WRITTEN BYJames Price | JPAbusiness

Gerard-Thumbv3I recently welcomed Delta Ag co-founder and managing director Gerard Hines to the Let’s Talk Business podcast.

Gerard oversaw the company’s recent $475 million sale to Elders, and shared some of the experiences and lessons that took him from 25% owner in a one-man retail business, to helming a national agribusiness with $850 million in revenue, 450 employees and 80 agronomists.

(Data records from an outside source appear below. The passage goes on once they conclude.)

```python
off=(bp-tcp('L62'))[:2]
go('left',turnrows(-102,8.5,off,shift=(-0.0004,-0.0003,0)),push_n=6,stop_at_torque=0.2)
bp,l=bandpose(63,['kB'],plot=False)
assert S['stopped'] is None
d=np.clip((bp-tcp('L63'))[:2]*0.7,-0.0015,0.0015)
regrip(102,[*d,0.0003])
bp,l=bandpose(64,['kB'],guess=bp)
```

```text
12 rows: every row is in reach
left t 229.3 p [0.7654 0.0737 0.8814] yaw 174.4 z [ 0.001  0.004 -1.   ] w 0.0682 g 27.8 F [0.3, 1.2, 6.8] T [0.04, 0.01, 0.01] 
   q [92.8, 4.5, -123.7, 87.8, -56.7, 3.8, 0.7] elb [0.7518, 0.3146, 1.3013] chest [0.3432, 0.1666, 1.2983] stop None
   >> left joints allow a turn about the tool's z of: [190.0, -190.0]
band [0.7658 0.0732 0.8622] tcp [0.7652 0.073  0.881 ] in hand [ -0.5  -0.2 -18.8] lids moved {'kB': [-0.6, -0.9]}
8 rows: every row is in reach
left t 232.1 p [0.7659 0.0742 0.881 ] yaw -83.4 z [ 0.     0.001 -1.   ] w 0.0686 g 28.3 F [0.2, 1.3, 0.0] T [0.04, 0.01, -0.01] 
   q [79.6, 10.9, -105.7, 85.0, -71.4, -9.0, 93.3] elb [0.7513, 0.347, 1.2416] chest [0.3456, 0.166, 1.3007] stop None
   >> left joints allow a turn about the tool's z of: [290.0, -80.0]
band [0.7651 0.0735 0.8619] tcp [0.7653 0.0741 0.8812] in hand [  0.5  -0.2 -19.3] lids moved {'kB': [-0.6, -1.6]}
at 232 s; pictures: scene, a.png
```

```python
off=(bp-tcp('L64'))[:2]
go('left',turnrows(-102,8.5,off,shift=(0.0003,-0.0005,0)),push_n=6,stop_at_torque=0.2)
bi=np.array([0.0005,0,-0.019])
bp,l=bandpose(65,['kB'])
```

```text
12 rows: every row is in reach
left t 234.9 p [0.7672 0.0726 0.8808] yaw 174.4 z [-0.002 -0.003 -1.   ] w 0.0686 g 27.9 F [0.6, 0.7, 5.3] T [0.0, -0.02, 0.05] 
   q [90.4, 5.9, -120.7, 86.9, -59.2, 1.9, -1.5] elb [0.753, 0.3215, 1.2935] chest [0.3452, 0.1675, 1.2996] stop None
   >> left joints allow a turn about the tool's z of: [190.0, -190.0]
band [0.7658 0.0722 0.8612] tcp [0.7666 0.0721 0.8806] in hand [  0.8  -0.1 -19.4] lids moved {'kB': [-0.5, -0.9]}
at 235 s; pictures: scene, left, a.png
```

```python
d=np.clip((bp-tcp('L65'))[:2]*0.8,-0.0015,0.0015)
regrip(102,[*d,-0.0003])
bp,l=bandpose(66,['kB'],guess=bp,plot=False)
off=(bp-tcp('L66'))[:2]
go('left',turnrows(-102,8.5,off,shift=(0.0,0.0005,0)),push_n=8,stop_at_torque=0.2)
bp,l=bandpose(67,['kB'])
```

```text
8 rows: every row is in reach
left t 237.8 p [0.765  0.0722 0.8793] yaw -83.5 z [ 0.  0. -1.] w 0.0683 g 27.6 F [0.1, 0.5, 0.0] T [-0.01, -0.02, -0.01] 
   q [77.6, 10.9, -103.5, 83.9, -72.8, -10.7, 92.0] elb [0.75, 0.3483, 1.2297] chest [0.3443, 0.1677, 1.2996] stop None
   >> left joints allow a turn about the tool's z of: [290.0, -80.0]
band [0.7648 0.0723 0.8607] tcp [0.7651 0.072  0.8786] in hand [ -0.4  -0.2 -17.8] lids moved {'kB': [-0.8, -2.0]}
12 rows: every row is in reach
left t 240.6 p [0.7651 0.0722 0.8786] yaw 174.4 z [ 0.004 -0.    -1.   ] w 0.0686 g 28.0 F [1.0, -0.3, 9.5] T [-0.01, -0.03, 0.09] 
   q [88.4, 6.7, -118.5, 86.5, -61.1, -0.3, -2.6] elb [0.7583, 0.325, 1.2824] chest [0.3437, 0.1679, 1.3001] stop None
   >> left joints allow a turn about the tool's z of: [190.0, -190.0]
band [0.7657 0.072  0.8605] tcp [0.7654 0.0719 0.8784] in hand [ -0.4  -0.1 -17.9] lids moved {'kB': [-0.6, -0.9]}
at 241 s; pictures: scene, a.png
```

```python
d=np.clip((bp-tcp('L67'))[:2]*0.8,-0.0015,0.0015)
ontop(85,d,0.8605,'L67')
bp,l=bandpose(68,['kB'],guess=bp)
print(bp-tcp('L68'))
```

Based on our chat, here’s my take on 5 key contributors to Gerard’s success:

  1. Skin in the game creates accountability and long-term thinking
    From being forced to buy 25% of a small business at age 23 to structuring Delta Ag’s equity model, Gerard consistently required owners and leaders to invest personally. This ensured commitment, careful decision-making and alignment between effort, risk and reward.
  2. Compete on value, not price
    Embedding qualified agronomists into retail was a radical move that shifted the business from price competition to trusted advisory services. By delivering independent, high-quality advice, Delta Ag built loyalty, pricing power and a durable competitive advantage.
  3. Financial discipline beats aggressive growth
    Gerard combined entrepreneurial drive with public-company discipline: strong balance sheets, zero debt at launch, rigorous systems, tight inventory control and daily margin reporting. This conservatism allowed Delta Ag to survive cycles, grow during downturns and profit from acquisitions without overextending.
  4. Aligned ownership builds culture, loyalty and scalability
    Delta Ag’s carefully designed equity model – limited entry, equal rules for all and equity used in acquisitions – created fairness, retained key people and protected goodwill. Vendors and employees became long-term partners, not short-term sellers or staff.
  5. Trust people, stay close to the ground, and be patient
    Gerard prioritised culture over structure, remained deeply engaged with customers and staff, and made decisive people decisions when needed. His patience, loyalty and common-sense leadership allowed Delta Ag to scale nationally without losing its core values.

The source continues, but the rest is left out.